En l'espèce, tout indique que Y.________
a cessé toute activité dès le moment où le magasin de ******** a été vendu et
que, dès ce moment là, le recourant n'avait plus la possibilité de réactiver la
société, notamment en raison du fait que cette dernière n'avait plus d'actif.
Or, le fait que la société ne puisse plus être réactivée constitue le critère
déterminant pour éviter toute fraude à la loi (TA, arrêt PS. 2005.0058 du 24
juin 2005 consid. 2 d) aa) et références). On peut ainsi considérer que, après
la vente du magasin de ********, le projet entrepreneurial de l'animateur de la
société avait disparu et qu'il n'existait par conséquent plus aucun risque que
le recourant obtienne en quelque sorte un financement de l'entreprise par
l'assurance (v. à cet égard TA, arrêt PS 2001.0158 du 12 avril 2002). Certes,
on peut s'étonner que la société n'ait pas été mise en liquidation à ce jour.
Dans un arrêt du 28 mars 2001 (cause C 355/00), le Tribunal fédéral des
assurances avait considéré à cet égard que, en refusant de mettre la société
dont il était l'administrateur unique en liquidation, malgré les injonctions de
la caisse de chômage, le recourant avait manifesté par actes concluants sa volonté
de maintenir l'entreprise en vie et de se réserver la possibilité d'en
poursuivre ou d'en reprendre dès que possible l'exploitation et qu'il n'était
ainsi pas établi au degré de la vraisemblance prépondérante qu'il avait
définitivement quitté l'entreprise en raison de la fermeture de celle-ci, ni
qu'il avait rompu tout lien avec la société. Les circonstances de cette affaire
étaient toutefois différentes du cas d'espèce dans la mesure où il n'était pas
démontré que la société avait cessé toute activité. On relèvera en outre que,
selon les explications fournies par le recourant, que le tribunal n'a pas de
raison de mettre en doute, l'absence de liquidation de la société s'explique
par le fait que celle-ci n'est pas en mesure de s'acquitter des frais engendrés
par une procédure de mise en liquidation dès lors qu'elle n'a plus de
liquidités.
3.
Vu
ce qui précède, le tribunal constate qu'il est établi au degré de preuve de la
vraisemblance prépondérante que l'entreprise qui a licencié le recourant avait
définitivement fermé à la fin de l'année 2004. Ce dernier avait par conséquent
droit à des indemnités de chômages à partir du 1er janvier 2005. Le
recours doit ainsi être admis, la décision attaquée annulée, et le dossier
retourné à la caisse afin qu'elle verse au recourant les indemnités auxquelles
il a droit depuis le 1er janvier 2005. Vu le sort du recours, la
caisse versera des dépens au recourant, qui a agi par l'intermédiaire d'un
mandataire professionnel. Le présent arrêt est en outre rendu sans frais.
Dispositif
Par ces motifs
le Tribunal administratif
arrête:
I.
Le recours est admis.
II.
Les décisions de la Caisse cantonale
de chômage des 31 mai et 25 septembre 2006 sont annulées et cette dernière est
invitée à verser à X.________ les indemnités chômage auxquelles il a droit à
partir du 1er janvier 2005.
III.
L'arrêt est rendu sans frais.
IV.
La Caisse cantonale de chômage est
débitrice de X.________ d'un montant de 1000 (mille) francs à titre de dépens.
Lausanne, le 19 mars 2007
Le
président:
Le présent
arrêt est communiqué aux destinataires de l'avis d'envoi ci-joint.

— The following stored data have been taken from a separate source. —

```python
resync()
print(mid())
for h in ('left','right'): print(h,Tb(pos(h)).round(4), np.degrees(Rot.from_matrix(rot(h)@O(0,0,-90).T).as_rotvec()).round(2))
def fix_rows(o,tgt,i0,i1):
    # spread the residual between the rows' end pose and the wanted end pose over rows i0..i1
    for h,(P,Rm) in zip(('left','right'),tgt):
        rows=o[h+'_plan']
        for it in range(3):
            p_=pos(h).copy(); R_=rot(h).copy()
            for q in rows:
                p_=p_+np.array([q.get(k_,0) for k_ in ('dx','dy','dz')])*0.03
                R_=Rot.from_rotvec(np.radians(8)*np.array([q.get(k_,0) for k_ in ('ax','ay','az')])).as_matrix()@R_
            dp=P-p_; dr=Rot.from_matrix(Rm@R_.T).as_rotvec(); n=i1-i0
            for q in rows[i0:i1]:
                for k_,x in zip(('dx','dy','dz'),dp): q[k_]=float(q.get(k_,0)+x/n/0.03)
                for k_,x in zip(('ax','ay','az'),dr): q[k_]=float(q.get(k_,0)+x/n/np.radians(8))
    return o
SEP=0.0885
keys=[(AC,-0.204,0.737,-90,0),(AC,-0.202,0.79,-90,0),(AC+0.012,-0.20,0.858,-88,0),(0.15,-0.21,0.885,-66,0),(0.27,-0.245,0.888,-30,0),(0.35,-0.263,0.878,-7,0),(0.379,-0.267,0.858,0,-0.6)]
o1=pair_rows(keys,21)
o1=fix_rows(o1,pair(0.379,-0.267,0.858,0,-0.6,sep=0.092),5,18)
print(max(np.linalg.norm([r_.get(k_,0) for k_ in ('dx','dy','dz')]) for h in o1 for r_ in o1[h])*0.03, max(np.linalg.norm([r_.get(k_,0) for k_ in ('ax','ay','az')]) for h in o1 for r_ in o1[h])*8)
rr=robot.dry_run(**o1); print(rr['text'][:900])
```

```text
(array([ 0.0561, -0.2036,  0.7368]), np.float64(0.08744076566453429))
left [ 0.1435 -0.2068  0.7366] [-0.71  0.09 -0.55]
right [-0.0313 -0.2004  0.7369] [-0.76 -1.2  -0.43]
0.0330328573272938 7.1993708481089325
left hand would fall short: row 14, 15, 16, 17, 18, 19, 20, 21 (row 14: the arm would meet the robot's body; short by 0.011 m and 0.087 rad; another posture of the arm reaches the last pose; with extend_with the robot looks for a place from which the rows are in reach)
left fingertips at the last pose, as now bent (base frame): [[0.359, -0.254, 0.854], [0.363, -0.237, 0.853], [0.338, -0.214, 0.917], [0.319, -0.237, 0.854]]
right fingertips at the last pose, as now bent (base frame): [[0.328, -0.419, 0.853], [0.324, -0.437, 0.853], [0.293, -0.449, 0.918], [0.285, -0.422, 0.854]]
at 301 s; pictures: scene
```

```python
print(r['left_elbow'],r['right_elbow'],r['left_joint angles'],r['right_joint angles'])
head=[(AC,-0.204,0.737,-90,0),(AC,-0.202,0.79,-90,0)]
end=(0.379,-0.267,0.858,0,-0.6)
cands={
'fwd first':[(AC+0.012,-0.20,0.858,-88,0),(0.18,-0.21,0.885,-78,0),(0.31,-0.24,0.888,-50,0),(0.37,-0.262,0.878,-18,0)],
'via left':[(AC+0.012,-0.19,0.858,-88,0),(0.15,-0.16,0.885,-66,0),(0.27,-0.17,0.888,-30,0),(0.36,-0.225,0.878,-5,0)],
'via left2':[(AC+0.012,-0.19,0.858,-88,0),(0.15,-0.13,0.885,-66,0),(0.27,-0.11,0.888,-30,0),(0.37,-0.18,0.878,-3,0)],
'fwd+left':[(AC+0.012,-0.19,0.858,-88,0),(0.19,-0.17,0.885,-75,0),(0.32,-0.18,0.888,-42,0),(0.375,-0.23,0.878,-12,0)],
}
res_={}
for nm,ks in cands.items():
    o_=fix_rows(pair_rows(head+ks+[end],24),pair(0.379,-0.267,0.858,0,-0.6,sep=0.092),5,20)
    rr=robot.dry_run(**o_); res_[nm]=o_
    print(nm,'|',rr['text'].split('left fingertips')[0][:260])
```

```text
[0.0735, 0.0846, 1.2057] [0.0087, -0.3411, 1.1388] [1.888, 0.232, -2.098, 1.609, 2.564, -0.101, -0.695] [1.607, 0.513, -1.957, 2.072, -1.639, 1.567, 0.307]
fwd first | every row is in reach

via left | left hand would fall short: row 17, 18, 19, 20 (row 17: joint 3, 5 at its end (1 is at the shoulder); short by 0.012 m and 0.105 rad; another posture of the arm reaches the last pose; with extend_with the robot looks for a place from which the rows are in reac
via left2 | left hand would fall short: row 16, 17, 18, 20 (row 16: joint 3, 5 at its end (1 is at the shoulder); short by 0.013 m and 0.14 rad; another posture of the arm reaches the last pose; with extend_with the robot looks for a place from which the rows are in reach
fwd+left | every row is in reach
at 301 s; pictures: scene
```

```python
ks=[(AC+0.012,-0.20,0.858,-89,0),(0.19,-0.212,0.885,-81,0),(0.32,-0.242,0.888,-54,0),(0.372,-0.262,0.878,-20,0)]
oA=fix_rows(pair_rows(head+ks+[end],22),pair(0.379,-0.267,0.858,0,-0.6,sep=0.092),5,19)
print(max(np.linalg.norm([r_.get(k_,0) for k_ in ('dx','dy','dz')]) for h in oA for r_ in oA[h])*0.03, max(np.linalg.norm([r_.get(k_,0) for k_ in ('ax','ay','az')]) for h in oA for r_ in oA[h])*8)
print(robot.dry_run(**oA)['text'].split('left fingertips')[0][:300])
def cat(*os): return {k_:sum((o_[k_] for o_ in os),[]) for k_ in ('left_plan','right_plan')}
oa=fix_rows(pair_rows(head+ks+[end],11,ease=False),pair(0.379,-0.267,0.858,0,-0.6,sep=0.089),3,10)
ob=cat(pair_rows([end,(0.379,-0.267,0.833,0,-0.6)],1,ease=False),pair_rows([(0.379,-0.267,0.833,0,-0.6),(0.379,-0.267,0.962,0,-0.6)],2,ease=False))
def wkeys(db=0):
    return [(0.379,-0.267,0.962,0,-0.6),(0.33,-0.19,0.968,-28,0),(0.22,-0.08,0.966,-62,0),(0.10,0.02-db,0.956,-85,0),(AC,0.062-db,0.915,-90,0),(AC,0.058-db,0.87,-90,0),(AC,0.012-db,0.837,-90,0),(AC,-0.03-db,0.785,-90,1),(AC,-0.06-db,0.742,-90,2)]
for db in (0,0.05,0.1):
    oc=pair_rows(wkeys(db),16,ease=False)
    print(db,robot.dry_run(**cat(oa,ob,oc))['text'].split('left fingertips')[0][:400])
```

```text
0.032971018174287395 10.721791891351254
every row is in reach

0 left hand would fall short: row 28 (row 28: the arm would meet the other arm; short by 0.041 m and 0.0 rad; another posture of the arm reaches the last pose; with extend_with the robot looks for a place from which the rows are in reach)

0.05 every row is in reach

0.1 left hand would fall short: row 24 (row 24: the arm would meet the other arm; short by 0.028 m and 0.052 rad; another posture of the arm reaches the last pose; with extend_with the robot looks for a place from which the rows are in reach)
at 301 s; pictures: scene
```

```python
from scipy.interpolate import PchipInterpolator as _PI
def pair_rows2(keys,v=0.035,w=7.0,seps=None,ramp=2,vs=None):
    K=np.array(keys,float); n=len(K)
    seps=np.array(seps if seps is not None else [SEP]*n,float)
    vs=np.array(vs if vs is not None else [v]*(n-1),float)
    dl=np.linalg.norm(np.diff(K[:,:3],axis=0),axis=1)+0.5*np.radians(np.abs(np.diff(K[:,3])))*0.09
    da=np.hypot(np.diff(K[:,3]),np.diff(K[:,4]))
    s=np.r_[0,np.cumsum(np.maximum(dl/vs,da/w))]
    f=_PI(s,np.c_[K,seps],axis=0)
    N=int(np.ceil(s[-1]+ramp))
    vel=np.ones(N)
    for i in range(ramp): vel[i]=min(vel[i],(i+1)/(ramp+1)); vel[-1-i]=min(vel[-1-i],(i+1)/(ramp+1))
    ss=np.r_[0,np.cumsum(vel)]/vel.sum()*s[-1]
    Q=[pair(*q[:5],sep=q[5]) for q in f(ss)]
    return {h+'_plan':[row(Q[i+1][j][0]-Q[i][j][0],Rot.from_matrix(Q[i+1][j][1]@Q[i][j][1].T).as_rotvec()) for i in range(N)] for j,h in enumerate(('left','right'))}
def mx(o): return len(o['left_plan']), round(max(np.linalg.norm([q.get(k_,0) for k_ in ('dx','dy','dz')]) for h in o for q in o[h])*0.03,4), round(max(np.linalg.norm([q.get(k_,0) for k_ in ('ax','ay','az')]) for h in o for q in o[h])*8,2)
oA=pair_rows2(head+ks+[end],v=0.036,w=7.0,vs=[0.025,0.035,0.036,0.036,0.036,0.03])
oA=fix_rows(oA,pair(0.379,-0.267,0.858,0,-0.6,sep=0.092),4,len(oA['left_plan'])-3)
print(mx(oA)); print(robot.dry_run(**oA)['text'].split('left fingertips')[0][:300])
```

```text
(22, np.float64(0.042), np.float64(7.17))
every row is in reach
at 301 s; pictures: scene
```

Il peut faire l'objet, dans les trente
jours suivant sa notification, d'un recours au Tribunal féd¿al. Le recours en
matière de droit public s'exerce aux conditions des articles 82 ss de la loi du
17 juin 2005 sur le Tribunal fédéral (LTF - RS 173.110), le recours
constitutionnel subsidiaire à celles des articles 113 ss LTF. Le mémoire de
recours doit être rédigé dans une langue officielle, indiquer les conclusions,
les motifs et les moyens de preuve, et être signé. Les motifs doivent exposer
succinctement en quoi l’acte attaqué viole le droit. Les pièces invoquées comme
moyens de preuve doivent être jointes au mémoire, pour autant qu’elles soient
en mains de la partie; il en va de même de la décision attaquée.